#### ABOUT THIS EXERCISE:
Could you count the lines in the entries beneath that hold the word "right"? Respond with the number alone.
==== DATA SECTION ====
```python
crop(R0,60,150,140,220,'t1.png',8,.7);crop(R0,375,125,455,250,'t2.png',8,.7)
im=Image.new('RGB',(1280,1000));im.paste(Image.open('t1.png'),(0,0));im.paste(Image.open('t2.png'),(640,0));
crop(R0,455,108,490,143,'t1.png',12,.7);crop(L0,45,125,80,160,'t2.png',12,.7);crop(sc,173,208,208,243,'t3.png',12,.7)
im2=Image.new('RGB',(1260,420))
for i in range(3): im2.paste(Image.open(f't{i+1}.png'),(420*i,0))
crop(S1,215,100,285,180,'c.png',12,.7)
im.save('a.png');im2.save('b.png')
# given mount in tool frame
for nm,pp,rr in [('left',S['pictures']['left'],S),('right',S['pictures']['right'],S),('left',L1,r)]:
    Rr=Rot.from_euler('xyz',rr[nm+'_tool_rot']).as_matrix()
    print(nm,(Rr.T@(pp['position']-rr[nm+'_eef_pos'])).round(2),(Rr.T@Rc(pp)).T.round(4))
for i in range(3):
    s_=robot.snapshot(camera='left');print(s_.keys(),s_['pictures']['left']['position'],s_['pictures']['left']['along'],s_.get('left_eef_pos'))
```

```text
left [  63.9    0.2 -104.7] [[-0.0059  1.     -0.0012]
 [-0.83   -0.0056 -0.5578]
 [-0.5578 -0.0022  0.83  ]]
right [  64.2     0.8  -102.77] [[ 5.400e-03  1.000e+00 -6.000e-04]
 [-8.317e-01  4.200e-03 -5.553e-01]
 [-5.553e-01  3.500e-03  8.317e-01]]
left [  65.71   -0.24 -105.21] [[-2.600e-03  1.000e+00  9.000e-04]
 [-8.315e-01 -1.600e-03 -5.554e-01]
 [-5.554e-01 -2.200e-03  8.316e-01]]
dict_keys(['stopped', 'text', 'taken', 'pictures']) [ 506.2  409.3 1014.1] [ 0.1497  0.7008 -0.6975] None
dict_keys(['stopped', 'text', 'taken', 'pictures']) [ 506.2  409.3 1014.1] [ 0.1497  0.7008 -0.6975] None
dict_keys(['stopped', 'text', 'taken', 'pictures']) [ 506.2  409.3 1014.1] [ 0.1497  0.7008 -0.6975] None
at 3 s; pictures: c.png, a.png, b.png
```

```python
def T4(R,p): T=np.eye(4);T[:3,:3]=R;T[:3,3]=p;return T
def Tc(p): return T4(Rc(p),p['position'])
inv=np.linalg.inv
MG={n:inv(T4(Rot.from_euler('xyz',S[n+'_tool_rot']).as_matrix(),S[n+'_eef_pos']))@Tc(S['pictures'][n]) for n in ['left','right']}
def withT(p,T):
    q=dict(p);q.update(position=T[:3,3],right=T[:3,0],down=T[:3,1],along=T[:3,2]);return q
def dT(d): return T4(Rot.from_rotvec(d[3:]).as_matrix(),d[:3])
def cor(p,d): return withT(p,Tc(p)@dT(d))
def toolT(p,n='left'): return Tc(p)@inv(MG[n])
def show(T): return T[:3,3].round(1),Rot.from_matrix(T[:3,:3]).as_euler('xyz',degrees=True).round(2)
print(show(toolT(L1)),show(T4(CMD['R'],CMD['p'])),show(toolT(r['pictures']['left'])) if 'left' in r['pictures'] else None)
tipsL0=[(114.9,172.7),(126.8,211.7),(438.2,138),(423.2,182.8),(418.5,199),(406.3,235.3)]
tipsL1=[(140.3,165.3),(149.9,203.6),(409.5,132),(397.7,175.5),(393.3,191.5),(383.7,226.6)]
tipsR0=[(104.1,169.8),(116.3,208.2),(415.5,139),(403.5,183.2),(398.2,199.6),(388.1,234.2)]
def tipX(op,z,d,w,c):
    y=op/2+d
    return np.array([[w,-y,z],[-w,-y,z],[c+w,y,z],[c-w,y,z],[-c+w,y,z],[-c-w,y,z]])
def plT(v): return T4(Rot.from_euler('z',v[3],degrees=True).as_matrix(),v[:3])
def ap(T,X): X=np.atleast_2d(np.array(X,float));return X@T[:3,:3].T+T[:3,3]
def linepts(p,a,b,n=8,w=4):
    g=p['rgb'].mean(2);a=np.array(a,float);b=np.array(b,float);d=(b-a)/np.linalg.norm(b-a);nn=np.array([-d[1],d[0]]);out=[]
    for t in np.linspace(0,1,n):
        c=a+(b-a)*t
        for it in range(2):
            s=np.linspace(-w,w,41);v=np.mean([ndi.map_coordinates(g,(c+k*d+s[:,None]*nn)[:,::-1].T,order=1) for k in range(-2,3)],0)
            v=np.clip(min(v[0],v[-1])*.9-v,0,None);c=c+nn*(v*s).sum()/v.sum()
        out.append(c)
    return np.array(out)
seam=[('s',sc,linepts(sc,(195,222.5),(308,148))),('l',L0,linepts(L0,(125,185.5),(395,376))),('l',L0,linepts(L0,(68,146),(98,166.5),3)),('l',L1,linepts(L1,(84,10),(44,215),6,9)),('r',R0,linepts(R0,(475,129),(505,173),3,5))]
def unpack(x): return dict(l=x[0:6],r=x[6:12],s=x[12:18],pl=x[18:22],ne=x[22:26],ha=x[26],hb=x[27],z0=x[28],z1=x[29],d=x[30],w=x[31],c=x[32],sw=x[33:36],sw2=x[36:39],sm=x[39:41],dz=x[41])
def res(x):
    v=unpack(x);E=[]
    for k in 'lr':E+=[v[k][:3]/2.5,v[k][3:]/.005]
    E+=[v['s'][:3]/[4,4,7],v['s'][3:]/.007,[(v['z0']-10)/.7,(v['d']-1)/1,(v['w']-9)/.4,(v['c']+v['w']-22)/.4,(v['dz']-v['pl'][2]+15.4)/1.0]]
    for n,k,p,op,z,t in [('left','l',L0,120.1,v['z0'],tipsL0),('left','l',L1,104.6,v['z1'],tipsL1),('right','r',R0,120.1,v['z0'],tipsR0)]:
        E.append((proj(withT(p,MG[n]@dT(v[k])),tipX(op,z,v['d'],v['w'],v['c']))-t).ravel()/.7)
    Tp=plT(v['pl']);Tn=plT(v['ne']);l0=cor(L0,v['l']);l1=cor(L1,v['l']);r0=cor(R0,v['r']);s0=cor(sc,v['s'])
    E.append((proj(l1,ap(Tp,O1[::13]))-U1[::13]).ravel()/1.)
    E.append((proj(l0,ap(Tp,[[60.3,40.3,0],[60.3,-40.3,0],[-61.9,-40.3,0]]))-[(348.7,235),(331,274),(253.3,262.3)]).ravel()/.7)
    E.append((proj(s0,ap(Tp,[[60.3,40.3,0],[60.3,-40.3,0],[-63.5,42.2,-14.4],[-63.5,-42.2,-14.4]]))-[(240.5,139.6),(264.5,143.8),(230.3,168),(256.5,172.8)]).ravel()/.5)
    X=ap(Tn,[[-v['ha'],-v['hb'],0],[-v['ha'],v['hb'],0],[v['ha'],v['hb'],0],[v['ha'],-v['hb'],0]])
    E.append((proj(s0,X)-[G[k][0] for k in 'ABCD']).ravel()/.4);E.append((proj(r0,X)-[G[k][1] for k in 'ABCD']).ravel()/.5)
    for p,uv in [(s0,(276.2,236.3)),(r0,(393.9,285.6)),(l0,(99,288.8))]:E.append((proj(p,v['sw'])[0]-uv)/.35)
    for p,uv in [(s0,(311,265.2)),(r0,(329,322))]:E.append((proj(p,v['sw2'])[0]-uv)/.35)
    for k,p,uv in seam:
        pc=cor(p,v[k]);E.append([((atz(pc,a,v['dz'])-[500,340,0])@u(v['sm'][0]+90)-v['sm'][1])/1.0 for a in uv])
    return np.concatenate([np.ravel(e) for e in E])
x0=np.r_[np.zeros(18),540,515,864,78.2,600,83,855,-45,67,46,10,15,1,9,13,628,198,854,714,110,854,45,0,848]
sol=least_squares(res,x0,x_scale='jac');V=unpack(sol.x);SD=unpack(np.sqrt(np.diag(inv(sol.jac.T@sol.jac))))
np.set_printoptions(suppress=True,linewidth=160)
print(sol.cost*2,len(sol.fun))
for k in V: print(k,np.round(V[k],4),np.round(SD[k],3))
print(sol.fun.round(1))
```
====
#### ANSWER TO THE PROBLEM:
5